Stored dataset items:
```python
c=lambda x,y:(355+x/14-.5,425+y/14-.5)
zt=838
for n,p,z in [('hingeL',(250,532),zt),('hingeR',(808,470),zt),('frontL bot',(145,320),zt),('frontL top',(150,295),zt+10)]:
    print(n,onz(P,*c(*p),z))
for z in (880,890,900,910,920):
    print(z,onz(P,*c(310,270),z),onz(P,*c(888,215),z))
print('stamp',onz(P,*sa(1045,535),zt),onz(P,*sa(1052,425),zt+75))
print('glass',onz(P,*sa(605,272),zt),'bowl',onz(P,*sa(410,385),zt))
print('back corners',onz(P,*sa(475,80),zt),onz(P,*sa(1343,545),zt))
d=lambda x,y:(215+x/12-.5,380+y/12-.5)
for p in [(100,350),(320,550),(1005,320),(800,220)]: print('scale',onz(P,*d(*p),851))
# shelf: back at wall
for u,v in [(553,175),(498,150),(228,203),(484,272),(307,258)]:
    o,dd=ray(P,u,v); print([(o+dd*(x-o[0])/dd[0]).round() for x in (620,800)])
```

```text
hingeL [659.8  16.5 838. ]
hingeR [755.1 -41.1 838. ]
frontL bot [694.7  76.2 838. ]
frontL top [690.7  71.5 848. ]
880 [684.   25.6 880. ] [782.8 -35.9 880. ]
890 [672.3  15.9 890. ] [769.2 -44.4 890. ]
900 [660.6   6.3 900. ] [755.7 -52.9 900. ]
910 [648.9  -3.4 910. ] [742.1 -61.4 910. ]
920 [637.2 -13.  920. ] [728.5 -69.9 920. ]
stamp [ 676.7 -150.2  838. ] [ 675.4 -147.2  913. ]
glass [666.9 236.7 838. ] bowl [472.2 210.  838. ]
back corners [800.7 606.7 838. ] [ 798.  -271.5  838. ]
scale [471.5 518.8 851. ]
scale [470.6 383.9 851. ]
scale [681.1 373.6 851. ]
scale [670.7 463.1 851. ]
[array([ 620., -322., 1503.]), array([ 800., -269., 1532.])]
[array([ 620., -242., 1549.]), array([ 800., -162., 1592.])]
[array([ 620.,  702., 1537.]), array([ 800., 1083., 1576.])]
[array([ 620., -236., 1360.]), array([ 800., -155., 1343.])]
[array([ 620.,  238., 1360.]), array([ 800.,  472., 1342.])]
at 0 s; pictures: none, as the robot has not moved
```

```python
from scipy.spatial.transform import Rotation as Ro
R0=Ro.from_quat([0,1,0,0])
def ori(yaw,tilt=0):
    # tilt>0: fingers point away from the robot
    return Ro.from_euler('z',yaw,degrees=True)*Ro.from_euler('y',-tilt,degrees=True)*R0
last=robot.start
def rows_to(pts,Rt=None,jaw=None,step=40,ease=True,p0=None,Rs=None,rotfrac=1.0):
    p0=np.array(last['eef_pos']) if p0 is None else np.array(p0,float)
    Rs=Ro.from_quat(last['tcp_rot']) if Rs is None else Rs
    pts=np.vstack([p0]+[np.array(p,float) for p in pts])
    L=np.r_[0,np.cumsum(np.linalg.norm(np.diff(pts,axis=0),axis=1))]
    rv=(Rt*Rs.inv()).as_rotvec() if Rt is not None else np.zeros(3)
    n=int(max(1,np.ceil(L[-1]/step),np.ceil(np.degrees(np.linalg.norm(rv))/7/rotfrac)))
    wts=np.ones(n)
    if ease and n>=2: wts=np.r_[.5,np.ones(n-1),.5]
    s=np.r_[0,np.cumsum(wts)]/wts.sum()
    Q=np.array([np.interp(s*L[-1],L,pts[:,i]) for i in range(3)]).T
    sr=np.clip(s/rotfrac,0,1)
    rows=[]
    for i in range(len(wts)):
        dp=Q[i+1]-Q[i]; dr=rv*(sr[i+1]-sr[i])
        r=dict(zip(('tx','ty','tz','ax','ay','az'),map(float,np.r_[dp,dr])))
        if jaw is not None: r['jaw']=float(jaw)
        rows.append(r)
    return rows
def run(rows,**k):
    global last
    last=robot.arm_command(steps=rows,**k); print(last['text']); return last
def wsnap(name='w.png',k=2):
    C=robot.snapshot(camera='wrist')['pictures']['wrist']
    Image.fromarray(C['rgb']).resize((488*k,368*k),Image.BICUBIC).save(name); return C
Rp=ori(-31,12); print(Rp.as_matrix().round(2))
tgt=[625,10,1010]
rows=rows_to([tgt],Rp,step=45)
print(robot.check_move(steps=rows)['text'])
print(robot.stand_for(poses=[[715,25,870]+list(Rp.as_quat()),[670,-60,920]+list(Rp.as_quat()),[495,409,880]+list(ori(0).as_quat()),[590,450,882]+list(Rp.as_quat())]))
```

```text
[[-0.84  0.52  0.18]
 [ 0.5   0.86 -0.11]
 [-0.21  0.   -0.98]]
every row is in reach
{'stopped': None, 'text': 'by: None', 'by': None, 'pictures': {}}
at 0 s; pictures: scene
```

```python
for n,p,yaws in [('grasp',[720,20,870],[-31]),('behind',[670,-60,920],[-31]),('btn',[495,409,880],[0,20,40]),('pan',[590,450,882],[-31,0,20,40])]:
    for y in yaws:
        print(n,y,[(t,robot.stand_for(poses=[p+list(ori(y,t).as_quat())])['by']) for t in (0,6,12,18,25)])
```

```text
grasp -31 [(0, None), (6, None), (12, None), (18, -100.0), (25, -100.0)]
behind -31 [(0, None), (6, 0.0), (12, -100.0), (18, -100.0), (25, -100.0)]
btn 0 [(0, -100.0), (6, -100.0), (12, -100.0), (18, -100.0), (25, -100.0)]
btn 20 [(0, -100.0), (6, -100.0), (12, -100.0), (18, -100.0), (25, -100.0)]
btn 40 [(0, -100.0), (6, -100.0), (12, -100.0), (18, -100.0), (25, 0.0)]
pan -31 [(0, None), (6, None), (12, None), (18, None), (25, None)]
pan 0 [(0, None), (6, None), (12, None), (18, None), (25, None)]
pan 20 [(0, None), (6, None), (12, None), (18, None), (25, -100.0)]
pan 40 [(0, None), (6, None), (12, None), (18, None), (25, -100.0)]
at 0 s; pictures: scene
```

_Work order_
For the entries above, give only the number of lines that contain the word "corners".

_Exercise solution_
2